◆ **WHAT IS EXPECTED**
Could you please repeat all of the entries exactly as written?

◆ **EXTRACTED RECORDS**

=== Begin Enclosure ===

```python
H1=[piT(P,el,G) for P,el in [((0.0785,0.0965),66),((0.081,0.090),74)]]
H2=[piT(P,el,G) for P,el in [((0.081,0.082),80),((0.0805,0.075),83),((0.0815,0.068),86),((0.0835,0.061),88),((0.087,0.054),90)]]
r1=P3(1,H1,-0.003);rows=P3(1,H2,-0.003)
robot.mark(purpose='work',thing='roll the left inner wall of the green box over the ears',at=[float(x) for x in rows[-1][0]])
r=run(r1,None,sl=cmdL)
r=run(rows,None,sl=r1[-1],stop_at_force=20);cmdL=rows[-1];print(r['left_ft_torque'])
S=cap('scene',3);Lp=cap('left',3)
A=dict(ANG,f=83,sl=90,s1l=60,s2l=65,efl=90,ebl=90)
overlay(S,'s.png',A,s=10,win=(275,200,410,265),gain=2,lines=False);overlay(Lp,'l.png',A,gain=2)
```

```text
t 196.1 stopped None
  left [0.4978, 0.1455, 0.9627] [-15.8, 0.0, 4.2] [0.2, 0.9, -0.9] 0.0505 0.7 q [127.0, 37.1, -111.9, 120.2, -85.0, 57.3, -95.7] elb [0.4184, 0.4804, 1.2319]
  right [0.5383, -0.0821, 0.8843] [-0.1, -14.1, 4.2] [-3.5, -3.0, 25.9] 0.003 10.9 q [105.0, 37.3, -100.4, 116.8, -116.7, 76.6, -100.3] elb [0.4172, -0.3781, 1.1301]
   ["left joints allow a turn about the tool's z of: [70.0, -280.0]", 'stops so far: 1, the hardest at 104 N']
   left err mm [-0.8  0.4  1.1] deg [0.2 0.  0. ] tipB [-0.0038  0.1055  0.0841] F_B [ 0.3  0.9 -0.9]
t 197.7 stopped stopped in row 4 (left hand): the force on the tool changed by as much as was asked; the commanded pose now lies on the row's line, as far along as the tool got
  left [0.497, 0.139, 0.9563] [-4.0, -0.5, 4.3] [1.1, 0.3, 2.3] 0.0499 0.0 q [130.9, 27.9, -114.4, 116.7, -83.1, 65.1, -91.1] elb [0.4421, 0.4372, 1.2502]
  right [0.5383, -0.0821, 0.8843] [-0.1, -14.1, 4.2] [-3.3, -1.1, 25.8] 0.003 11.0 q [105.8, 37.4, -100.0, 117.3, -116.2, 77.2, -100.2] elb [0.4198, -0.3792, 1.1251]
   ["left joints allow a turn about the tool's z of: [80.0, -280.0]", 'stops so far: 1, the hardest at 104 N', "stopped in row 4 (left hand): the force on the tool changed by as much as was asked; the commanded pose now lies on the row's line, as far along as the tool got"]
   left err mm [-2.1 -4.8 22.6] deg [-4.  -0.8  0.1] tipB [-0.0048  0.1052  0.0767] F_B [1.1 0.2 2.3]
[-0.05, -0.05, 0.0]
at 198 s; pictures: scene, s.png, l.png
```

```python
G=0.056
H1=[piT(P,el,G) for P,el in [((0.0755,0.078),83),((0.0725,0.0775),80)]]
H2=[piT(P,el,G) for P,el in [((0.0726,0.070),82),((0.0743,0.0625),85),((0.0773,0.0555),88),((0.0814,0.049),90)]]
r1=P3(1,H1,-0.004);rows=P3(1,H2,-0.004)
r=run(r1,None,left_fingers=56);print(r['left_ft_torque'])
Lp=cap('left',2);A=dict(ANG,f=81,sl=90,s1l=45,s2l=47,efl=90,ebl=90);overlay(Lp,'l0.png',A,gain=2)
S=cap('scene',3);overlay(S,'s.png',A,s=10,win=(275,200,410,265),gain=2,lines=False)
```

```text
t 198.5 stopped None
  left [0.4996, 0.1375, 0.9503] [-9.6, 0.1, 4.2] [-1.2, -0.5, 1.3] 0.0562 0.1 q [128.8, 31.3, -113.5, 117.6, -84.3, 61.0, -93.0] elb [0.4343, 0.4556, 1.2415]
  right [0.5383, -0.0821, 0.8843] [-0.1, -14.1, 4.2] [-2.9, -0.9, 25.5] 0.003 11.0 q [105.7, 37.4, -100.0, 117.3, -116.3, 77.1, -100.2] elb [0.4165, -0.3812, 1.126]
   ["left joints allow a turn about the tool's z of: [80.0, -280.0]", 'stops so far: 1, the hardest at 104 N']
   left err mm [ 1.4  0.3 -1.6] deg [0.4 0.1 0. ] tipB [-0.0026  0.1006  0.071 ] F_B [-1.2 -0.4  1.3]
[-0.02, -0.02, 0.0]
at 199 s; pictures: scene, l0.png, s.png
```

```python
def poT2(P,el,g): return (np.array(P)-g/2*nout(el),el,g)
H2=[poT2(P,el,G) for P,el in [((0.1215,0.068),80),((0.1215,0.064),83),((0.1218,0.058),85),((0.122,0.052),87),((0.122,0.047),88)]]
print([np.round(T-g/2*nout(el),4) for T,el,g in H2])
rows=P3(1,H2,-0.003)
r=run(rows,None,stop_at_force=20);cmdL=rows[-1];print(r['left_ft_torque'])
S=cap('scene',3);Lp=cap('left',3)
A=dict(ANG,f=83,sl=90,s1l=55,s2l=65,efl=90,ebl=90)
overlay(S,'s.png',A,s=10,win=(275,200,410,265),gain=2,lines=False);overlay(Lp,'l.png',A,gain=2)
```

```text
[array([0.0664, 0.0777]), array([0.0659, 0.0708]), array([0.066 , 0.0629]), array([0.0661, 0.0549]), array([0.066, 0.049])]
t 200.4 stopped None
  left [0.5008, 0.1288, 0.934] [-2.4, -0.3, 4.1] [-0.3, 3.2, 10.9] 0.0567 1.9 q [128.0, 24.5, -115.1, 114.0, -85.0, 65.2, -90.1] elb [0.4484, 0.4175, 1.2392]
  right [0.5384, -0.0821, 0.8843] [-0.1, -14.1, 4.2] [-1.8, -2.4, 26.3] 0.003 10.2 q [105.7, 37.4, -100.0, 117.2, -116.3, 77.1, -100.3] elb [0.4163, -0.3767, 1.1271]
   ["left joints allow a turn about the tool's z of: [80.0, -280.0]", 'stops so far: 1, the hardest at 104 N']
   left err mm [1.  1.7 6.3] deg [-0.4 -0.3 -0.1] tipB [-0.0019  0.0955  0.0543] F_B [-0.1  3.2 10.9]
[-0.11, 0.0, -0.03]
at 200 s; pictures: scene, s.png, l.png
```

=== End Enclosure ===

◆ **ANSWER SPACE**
```python
H1=[piT(P,el,G) for P,el in [((0.0785,0.0965),66),((0.081,0.090),74)]]
H2=[piT(P,el,G) for P,el in [((0.081,0.082),80),((0.0805,0.075),83),((0.0815,0.068),86),((0.0835,0.061),88),((0.087,0.054),90)]]
r1=P3(1,H1,-0.003);rows=P3(1,H2,-0.003)
robot.mark(purpose='work',thing='roll the left inner wall of the green box over the ears',at=[float(x) for x in rows[-1][0]])
r=run(r1,None,sl=cmdL)
r=run(rows,None,sl=r1[-1],stop_at_force=20);cmdL=rows[-1];print(r['left_ft_torque'])
S=cap('scene',3);Lp=cap('left',3)
A=dict(ANG,f=83,sl=90,s1l=60,s2l=65,efl=90,ebl=90)
overlay(S,'s.png',A,s=10,win=(275,200,410,265),gain=2,lines=False);overlay(Lp,'l.png',A,gain=2)
```

```text
t 196.1 stopped None
  left [0.4978, 0.1455, 0.9627] [-15.8, 0.0, 4.2] [0.2, 0.9, -0.9] 0.0505 0.7 q [127.0, 37.1, -111.9, 120.2, -85.0, 57.3, -95.7] elb [0.4184, 0.4804, 1.2319]
  right [0.5383, -0.0821, 0.8843] [-0.1, -14.1, 4.2] [-3.5, -3.0, 25.9] 0.003 10.9 q [105.0, 37.3, -100.4, 116.8, -116.7, 76.6, -100.3] elb [0.4172, -0.3781, 1.1301]
   ["left joints allow a turn about the tool's z of: [70.0, -280.0]", 'stops so far: 1, the hardest at 104 N']
   left err mm [-0.8  0.4  1.1] deg [0.2 0.  0. ] tipB [-0.0038  0.1055  0.0841] F_B [ 0.3  0.9 -0.9]
t 197.7 stopped stopped in row 4 (left hand): the force on the tool changed by as much as was asked; the commanded pose now lies on the row's line, as far along as the tool got
  left [0.497, 0.139, 0.9563] [-4.0, -0.5, 4.3] [1.1, 0.3, 2.3] 0.0499 0.0 q [130.9, 27.9, -114.4, 116.7, -83.1, 65.1, -91.1] elb [0.4421, 0.4372, 1.2502]
  right [0.5383, -0.0821, 0.8843] [-0.1, -14.1, 4.2] [-3.3, -1.1, 25.8] 0.003 11.0 q [105.8, 37.4, -100.0, 117.3, -116.2, 77.2, -100.2] elb [0.4198, -0.3792, 1.1251]
   ["left joints allow a turn about the tool's z of: [80.0, -280.0]", 'stops so far: 1, the hardest at 104 N', "stopped in row 4 (left hand): the force on the tool changed by as much as was asked; the commanded pose now lies on the row's line, as far along as the tool got"]
   left err mm [-2.1 -4.8 22.6] deg [-4.  -0.8  0.1] tipB [-0.0048  0.1052  0.0767] F_B [1.1 0.2 2.3]
[-0.05, -0.05, 0.0]
at 198 s; pictures: scene, s.png, l.png
```

```python
G=0.056
H1=[piT(P,el,G) for P,el in [((0.0755,0.078),83),((0.0725,0.0775),80)]]
H2=[piT(P,el,G) for P,el in [((0.0726,0.070),82),((0.0743,0.0625),85),((0.0773,0.0555),88),((0.0814,0.049),90)]]
r1=P3(1,H1,-0.004);rows=P3(1,H2,-0.004)
r=run(r1,None,left_fingers=56);print(r['left_ft_torque'])
Lp=cap('left',2);A=dict(ANG,f=81,sl=90,s1l=45,s2l=47,efl=90,ebl=90);overlay(Lp,'l0.png',A,gain=2)
S=cap('scene',3);overlay(S,'s.png',A,s=10,win=(275,200,410,265),gain=2,lines=False)
```

```text
t 198.5 stopped None
  left [0.4996, 0.1375, 0.9503] [-9.6, 0.1, 4.2] [-1.2, -0.5, 1.3] 0.0562 0.1 q [128.8, 31.3, -113.5, 117.6, -84.3, 61.0, -93.0] elb [0.4343, 0.4556, 1.2415]
  right [0.5383, -0.0821, 0.8843] [-0.1, -14.1, 4.2] [-2.9, -0.9, 25.5] 0.003 11.0 q [105.7, 37.4, -100.0, 117.3, -116.3, 77.1, -100.2] elb [0.4165, -0.3812, 1.126]
   ["left joints allow a turn about the tool's z of: [80.0, -280.0]", 'stops so far: 1, the hardest at 104 N']
   left err mm [ 1.4  0.3 -1.6] deg [0.4 0.1 0. ] tipB [-0.0026  0.1006  0.071 ] F_B [-1.2 -0.4  1.3]
[-0.02, -0.02, 0.0]
at 199 s; pictures: scene, l0.png, s.png
```

```python
def poT2(P,el,g): return (np.array(P)-g/2*nout(el),el,g)
H2=[poT2(P,el,G) for P,el in [((0.1215,0.068),80),((0.1215,0.064),83),((0.1218,0.058),85),((0.122,0.052),87),((0.122,0.047),88)]]
print([np.round(T-g/2*nout(el),4) for T,el,g in H2])
rows=P3(1,H2,-0.003)
r=run(rows,None,stop_at_force=20);cmdL=rows[-1];print(r['left_ft_torque'])
S=cap('scene',3);Lp=cap('left',3)
A=dict(ANG,f=83,sl=90,s1l=55,s2l=65,efl=90,ebl=90)
overlay(S,'s.png',A,s=10,win=(275,200,410,265),gain=2,lines=False);overlay(Lp,'l.png',A,gain=2)
```

```text
[array([0.0664, 0.0777]), array([0.0659, 0.0708]), array([0.066 , 0.0629]), array([0.0661, 0.0549]), array([0.066, 0.049])]
t 200.4 stopped None
  left [0.5008, 0.1288, 0.934] [-2.4, -0.3, 4.1] [-0.3, 3.2, 10.9] 0.0567 1.9 q [128.0, 24.5, -115.1, 114.0, -85.0, 65.2, -90.1] elb [0.4484, 0.4175, 1.2392]
  right [0.5384, -0.0821, 0.8843] [-0.1, -14.1, 4.2] [-1.8, -2.4, 26.3] 0.003 10.2 q [105.7, 37.4, -100.0, 117.2, -116.3, 77.1, -100.3] elb [0.4163, -0.3767, 1.1271]
   ["left joints allow a turn about the tool's z of: [80.0, -280.0]", 'stops so far: 1, the hardest at 104 N']
   left err mm [1.  1.7 6.3] deg [-0.4 -0.3 -0.1] tipB [-0.0019  0.0955  0.0543] F_B [-0.1  3.2 10.9]
[-0.11, 0.0, -0.03]
at 200 s; pictures: scene, s.png, l.png
```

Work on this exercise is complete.